Selain itu, Salawat Dulang juga diadakan untuk melepas nazar atau selamatan saat menyambut anak dari rantau. Biasanya, sebuah keluarga akan memanggil tukang salawat untuk memimpin acara tersebut.

“Salawat dulang biasanya diadakan di Bulan Ramadan, misalnya, ada keluarga yang mendoa untuk keluarga yang telah meninggal. Biasanya permintaan salawat lebih banyak setelah lebaran untuk menyambut keluarga yang datang dari rantau,” ujar Syafi’u, 48 tahun yang merupakan warga Muaro Sijunjung kepada Padangkita.com via telepon, Rabu (5/5/2021).

Menurut Syafi'u, ia sering mendapat panggilan salawat ke Solok dan Tanah Datar. Sekali menerima undangan, ia dan rekannya bisa mendapat uang transportasi senilai Rp1,5 juta.
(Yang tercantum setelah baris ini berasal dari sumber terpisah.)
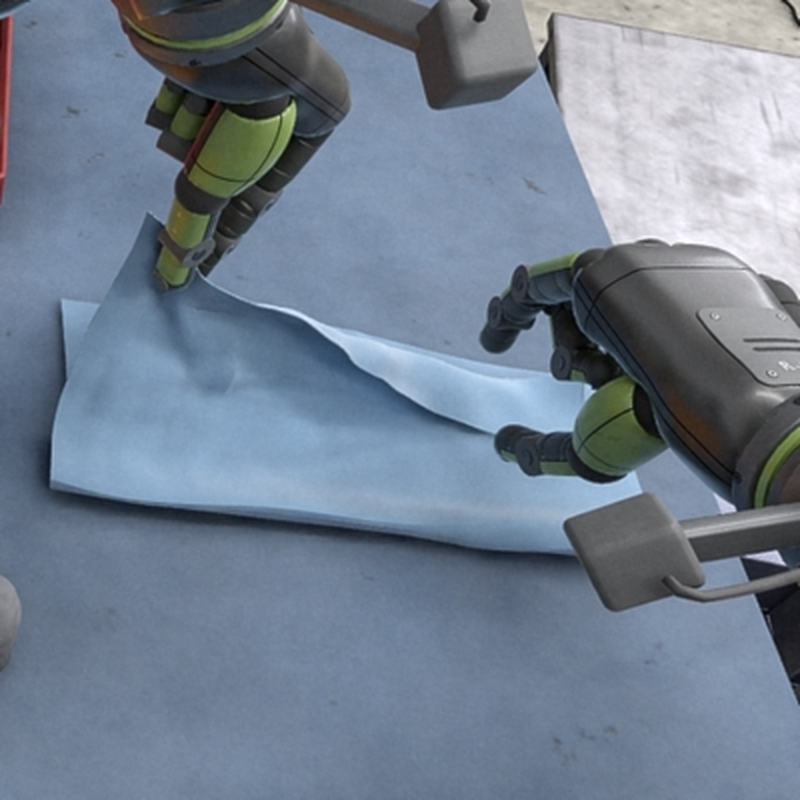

Namun, sejak tahun lalu tidak ada panggilan untuk bersalawat setelah Hari Raya Idul Fitri, lantaran tidak ada diperbolehkannya mudik.

"Sekarang juga belum ada panggilan salawat untuk hari raya, sama seperti tahun lalu,” ucapnya.

Sementara itu, dikutip dari situs Warisan Budaya Tak Benda Indonesia, istilah Salawat Dulang atau Salawat Talam berasal dari dua kata, yaitu salawat dan dulang.

Salawat berarti salam atau doa untuk Nabi Muhammad SAW, sedangkan dulang atau talam adalah piring besar yang terbuat dari loyang atau logam. Dulang biasanya digunakan oleh masyarakat Minangkabau sebagai wadah untuk makan bajamba atau makan bersama.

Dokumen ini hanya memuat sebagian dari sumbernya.